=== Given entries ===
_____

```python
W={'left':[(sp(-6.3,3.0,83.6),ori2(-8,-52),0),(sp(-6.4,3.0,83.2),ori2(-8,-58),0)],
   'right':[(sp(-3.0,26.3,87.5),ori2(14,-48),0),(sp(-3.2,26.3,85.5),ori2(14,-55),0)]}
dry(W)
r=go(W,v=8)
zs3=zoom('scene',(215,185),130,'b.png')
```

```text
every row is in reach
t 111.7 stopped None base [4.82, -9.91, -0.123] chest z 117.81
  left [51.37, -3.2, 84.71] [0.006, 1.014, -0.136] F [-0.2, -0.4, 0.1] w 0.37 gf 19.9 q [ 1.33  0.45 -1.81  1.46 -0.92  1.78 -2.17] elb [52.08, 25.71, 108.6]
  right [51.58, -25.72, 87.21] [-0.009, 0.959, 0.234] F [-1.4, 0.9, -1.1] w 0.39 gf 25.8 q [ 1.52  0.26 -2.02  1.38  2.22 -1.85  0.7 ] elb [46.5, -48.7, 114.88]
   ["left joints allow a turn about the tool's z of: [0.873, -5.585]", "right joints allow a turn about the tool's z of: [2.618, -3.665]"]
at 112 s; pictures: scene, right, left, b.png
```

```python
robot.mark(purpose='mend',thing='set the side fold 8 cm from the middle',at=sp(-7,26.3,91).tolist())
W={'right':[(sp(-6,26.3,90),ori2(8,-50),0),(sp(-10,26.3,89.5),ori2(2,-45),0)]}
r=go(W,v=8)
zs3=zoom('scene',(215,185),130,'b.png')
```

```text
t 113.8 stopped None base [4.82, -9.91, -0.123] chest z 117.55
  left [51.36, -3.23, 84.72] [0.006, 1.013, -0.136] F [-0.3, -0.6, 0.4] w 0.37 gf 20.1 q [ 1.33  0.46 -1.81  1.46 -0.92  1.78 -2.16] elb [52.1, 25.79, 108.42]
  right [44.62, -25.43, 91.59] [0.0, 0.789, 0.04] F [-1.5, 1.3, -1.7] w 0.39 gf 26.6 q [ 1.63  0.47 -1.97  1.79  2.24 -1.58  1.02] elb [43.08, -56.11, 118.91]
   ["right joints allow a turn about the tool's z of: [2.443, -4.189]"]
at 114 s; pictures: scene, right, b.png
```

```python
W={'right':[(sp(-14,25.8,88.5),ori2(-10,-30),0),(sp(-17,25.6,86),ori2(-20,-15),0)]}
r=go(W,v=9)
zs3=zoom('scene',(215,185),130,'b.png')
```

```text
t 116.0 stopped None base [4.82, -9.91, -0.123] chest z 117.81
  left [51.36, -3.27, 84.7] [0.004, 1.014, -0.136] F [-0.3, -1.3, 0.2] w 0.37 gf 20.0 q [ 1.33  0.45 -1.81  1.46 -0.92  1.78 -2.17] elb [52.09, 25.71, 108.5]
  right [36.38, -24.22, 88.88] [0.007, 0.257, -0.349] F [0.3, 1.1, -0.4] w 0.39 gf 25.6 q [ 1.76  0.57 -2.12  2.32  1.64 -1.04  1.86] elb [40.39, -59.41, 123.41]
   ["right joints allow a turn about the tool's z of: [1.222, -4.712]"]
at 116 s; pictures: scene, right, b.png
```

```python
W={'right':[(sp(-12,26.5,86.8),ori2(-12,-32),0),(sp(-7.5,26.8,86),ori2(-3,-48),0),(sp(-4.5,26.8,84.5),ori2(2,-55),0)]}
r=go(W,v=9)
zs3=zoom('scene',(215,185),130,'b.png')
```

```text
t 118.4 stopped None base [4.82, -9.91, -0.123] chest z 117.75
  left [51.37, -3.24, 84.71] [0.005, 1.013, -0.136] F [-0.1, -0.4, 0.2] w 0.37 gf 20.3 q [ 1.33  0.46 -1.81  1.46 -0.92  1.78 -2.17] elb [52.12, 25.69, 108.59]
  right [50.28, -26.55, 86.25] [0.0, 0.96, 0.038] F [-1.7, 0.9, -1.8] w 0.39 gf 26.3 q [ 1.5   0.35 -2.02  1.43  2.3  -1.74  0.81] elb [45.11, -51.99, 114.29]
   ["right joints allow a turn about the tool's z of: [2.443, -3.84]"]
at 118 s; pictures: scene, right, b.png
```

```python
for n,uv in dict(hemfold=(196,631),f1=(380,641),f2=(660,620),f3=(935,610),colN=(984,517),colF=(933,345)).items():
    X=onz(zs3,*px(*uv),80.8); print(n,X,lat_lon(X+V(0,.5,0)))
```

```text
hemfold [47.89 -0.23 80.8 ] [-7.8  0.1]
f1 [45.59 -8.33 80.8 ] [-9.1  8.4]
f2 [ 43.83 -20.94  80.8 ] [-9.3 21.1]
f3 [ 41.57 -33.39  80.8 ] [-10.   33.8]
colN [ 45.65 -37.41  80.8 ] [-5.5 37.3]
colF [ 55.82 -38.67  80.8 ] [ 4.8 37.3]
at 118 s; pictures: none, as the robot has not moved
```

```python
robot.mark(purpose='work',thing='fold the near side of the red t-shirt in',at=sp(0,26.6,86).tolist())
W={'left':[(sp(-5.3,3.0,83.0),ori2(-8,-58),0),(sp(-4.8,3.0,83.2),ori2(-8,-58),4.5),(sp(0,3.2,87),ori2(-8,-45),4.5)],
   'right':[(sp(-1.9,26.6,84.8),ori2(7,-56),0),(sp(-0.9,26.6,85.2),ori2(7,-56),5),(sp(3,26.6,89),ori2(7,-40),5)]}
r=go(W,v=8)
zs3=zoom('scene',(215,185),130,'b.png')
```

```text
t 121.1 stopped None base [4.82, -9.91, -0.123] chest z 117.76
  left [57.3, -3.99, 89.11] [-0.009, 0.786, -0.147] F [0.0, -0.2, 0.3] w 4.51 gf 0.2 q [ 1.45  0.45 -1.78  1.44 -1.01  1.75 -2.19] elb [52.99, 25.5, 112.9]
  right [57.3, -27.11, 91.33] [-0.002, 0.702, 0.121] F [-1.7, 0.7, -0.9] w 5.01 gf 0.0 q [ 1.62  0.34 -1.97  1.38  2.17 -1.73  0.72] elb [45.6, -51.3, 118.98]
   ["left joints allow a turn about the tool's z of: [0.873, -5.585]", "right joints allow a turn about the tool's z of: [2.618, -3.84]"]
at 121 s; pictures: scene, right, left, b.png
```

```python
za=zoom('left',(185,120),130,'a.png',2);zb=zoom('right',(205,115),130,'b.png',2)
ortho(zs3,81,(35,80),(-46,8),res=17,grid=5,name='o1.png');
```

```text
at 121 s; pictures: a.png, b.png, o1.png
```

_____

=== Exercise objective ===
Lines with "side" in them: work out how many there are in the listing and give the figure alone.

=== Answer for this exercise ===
2